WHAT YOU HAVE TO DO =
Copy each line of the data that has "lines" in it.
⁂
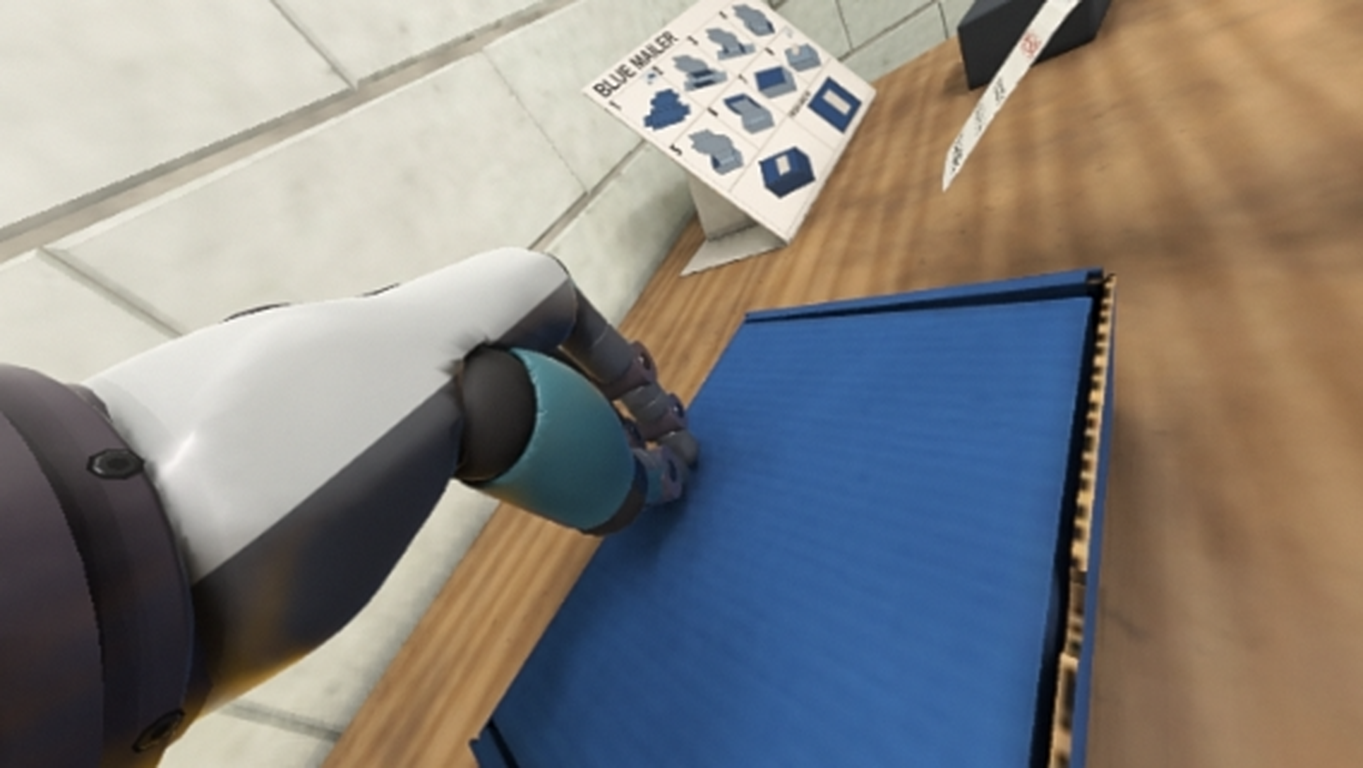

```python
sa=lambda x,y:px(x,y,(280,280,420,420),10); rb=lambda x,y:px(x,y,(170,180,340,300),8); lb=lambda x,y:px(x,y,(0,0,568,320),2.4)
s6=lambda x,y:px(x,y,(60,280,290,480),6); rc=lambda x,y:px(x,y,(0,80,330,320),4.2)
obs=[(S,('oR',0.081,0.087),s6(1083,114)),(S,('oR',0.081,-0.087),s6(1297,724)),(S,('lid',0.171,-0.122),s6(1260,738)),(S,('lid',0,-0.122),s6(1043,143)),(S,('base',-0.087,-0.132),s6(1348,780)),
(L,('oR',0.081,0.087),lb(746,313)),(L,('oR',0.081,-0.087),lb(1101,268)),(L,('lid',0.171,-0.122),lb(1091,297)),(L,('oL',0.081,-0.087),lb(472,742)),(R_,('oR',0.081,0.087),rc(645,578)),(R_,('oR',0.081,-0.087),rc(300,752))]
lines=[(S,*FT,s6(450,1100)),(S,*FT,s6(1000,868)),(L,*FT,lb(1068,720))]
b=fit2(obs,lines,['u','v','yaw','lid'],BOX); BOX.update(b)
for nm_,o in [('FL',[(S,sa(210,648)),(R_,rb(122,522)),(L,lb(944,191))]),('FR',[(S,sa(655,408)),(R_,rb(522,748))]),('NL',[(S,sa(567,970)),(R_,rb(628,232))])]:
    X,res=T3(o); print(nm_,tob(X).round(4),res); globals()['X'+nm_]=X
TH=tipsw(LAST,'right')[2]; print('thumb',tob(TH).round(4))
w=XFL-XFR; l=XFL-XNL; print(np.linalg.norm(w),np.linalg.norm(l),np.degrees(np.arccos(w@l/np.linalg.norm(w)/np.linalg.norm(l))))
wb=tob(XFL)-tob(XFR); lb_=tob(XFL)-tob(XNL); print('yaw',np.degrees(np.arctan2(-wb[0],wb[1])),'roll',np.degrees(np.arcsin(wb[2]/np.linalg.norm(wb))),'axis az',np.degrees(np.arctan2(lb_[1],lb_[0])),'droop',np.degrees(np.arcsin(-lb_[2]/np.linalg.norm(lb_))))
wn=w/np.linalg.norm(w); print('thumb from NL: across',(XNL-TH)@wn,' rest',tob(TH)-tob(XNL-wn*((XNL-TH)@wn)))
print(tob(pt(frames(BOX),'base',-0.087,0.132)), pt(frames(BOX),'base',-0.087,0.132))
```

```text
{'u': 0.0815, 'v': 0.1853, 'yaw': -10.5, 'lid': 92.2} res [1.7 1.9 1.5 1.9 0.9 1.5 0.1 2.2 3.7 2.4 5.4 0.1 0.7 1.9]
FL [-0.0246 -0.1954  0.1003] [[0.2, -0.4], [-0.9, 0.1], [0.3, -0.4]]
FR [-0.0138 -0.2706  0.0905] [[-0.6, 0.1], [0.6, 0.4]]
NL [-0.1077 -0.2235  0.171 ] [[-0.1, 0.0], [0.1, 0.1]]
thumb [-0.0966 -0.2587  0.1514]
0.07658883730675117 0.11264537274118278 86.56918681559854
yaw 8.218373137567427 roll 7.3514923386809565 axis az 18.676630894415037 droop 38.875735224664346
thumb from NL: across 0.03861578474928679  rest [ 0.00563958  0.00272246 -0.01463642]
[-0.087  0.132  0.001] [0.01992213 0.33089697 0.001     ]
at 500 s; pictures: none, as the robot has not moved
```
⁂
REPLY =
lines=[(S,*FT,s6(450,1100)),(S,*FT,s6(1000,868)),(L,*FT,lb(1068,720))]
b=fit2(obs,lines,['u','v','yaw','lid'],BOX); BOX.update(b)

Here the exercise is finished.